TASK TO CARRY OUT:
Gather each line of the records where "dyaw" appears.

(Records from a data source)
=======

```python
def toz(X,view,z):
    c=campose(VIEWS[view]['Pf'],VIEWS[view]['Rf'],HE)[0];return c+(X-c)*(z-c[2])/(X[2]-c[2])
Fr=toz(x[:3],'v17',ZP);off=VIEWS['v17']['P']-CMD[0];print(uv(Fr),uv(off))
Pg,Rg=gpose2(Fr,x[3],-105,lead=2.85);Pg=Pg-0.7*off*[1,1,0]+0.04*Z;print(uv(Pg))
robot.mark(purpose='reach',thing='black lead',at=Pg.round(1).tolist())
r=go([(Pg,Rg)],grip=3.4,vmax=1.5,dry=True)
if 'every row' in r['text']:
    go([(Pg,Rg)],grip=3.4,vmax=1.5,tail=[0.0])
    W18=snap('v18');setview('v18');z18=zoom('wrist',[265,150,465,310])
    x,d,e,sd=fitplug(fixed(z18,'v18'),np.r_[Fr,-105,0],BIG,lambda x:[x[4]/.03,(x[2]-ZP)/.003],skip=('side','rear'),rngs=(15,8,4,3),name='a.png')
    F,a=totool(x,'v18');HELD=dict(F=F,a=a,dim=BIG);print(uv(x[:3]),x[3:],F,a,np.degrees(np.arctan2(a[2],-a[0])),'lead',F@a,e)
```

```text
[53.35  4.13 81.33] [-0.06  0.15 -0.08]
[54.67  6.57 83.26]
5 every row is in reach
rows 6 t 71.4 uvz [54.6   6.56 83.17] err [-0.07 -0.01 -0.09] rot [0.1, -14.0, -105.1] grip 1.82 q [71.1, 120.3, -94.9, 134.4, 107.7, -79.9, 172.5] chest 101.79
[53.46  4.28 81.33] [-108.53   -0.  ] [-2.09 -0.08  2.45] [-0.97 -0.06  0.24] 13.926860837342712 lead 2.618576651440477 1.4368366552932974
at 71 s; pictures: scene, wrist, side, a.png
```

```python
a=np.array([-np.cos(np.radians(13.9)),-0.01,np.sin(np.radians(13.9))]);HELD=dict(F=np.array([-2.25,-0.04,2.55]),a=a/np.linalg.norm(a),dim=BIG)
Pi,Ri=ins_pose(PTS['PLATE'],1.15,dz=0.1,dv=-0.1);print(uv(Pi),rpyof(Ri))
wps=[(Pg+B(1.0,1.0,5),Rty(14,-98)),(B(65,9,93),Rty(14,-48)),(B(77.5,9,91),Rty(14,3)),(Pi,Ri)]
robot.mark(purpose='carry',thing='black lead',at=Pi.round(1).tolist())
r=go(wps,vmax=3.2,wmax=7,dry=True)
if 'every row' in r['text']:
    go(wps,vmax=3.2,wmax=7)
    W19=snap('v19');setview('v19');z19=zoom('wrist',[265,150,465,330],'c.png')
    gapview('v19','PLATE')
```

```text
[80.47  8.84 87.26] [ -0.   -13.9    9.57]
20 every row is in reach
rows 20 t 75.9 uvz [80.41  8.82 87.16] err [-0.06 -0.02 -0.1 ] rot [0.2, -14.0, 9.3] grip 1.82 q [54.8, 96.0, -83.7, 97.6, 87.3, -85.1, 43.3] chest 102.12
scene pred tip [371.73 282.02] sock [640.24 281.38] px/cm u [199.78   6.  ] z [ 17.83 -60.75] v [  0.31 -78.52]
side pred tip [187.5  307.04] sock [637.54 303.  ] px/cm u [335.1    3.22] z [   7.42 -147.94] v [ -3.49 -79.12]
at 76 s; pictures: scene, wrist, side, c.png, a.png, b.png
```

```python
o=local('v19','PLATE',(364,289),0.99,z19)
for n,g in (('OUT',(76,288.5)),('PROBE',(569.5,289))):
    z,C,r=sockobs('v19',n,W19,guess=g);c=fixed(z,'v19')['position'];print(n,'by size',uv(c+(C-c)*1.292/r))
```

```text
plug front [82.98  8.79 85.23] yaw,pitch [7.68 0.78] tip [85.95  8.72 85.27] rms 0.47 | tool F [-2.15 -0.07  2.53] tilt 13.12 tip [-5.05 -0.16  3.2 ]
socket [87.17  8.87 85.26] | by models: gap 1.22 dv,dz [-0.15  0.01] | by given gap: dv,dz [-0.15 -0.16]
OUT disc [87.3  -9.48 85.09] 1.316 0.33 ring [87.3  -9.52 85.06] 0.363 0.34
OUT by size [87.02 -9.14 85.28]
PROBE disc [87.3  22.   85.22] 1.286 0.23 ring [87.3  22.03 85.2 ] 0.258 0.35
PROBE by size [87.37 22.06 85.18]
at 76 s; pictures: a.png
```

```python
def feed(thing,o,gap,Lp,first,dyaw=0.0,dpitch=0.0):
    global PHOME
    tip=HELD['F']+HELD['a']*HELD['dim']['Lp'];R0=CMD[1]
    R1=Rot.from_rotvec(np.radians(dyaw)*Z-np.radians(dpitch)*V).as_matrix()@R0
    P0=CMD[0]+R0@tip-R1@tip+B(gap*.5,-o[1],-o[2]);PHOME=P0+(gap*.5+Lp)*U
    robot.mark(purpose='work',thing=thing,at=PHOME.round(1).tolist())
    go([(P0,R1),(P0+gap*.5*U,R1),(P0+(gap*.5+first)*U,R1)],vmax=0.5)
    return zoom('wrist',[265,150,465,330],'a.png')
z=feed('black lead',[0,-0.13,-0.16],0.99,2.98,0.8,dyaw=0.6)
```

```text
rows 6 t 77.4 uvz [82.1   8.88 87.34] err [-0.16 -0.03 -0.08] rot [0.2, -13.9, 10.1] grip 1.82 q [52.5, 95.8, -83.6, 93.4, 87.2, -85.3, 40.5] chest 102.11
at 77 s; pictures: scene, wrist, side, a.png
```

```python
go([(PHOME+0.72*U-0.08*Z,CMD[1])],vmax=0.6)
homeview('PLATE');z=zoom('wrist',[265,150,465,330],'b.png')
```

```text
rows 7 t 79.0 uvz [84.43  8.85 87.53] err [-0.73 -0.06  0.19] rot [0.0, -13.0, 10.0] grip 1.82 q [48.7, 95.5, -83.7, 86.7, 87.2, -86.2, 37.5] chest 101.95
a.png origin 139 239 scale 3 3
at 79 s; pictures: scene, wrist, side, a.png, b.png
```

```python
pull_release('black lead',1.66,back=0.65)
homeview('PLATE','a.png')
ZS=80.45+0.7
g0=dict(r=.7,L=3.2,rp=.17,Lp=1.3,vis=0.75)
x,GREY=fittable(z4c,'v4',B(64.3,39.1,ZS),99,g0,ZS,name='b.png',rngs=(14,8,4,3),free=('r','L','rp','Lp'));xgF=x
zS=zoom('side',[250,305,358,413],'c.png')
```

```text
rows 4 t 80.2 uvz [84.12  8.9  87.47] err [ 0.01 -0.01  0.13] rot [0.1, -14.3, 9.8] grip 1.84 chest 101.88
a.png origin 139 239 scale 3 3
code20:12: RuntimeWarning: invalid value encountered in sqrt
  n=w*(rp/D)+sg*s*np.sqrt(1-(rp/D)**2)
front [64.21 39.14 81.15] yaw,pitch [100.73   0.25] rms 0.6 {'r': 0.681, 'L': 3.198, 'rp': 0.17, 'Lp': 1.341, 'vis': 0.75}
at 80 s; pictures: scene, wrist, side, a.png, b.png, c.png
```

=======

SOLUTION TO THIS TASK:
def feed(thing,o,gap,Lp,first,dyaw=0.0,dpitch=0.0):
    R1=Rot.from_rotvec(np.radians(dyaw)*Z-np.radians(dpitch)*V).as_matrix()@R0
z=feed('black lead',[0,-0.13,-0.16],0.99,2.98,0.8,dyaw=0.6)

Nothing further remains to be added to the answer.